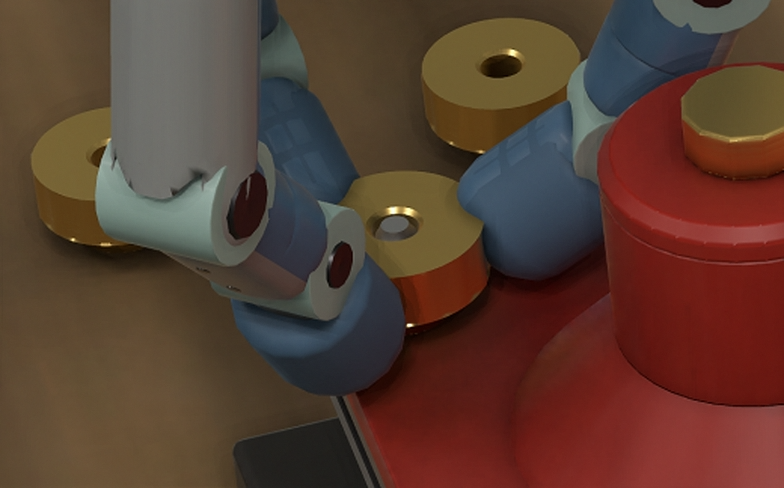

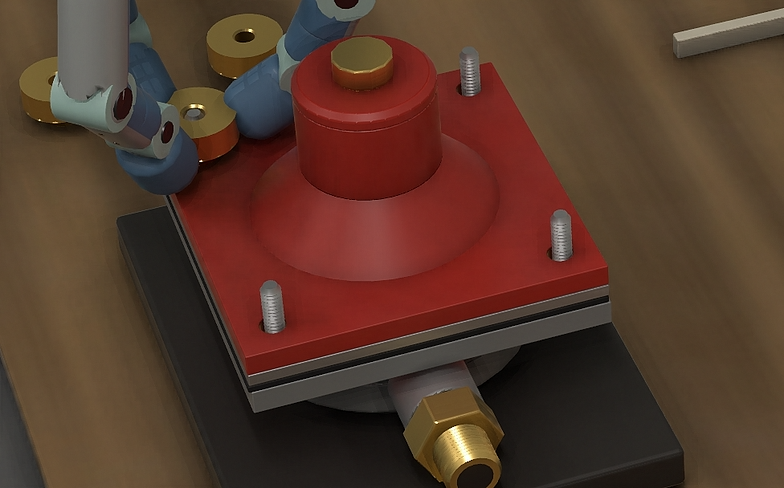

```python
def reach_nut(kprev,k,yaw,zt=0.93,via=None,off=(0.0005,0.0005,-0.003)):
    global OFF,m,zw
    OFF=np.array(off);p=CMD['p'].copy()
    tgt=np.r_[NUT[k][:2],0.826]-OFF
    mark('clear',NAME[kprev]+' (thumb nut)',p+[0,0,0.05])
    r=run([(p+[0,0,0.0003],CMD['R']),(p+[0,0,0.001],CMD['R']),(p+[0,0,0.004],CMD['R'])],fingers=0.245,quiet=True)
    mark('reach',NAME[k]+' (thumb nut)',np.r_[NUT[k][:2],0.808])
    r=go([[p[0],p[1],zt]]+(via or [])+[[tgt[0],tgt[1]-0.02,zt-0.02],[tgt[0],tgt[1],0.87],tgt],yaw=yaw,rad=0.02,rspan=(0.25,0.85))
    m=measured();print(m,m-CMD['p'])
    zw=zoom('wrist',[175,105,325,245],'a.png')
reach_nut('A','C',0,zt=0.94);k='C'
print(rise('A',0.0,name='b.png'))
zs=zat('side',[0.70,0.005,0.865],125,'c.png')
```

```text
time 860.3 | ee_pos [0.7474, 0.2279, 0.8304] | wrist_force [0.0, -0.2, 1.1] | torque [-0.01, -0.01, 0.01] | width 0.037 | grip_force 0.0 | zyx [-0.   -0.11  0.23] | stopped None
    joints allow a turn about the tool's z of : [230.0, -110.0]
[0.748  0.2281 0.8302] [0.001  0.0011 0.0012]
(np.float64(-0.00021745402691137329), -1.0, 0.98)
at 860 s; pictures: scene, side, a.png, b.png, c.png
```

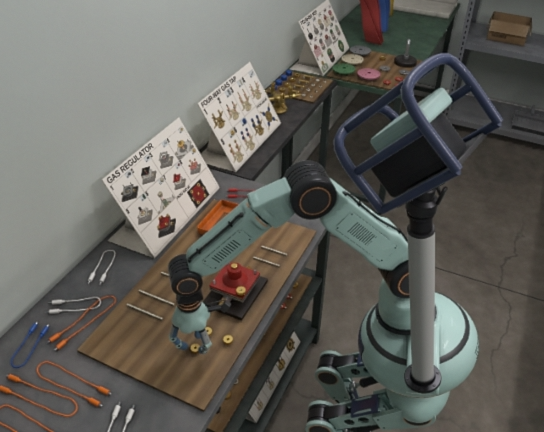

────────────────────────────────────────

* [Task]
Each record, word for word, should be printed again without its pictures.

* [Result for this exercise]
```python
def reach_nut(kprev,k,yaw,zt=0.93,via=None,off=(0.0005,0.0005,-0.003)):
    global OFF,m,zw
    OFF=np.array(off);p=CMD['p'].copy()
    tgt=np.r_[NUT[k][:2],0.826]-OFF
    mark('clear',NAME[kprev]+' (thumb nut)',p+[0,0,0.05])
    r=run([(p+[0,0,0.0003],CMD['R']),(p+[0,0,0.001],CMD['R']),(p+[0,0,0.004],CMD['R'])],fingers=0.245,quiet=True)
    mark('reach',NAME[k]+' (thumb nut)',np.r_[NUT[k][:2],0.808])
    r=go([[p[0],p[1],zt]]+(via or [])+[[tgt[0],tgt[1]-0.02,zt-0.02],[tgt[0],tgt[1],0.87],tgt],yaw=yaw,rad=0.02,rspan=(0.25,0.85))
    m=measured();print(m,m-CMD['p'])
    zw=zoom('wrist',[175,105,325,245],'a.png')
reach_nut('A','C',0,zt=0.94);k='C'
print(rise('A',0.0,name='b.png'))
zs=zat('side',[0.70,0.005,0.865],125,'c.png')
```

```text
time 860.3 | ee_pos [0.7474, 0.2279, 0.8304] | wrist_force [0.0, -0.2, 1.1] | torque [-0.01, -0.01, 0.01] | width 0.037 | grip_force 0.0 | zyx [-0.   -0.11  0.23] | stopped None
    joints allow a turn about the tool's z of : [230.0, -110.0]
[0.748  0.2281 0.8302] [0.001  0.0011 0.0012]
(np.float64(-0.00021745402691137329), -1.0, 0.98)
at 860 s; pictures: scene, side, a.png, b.png, c.png
```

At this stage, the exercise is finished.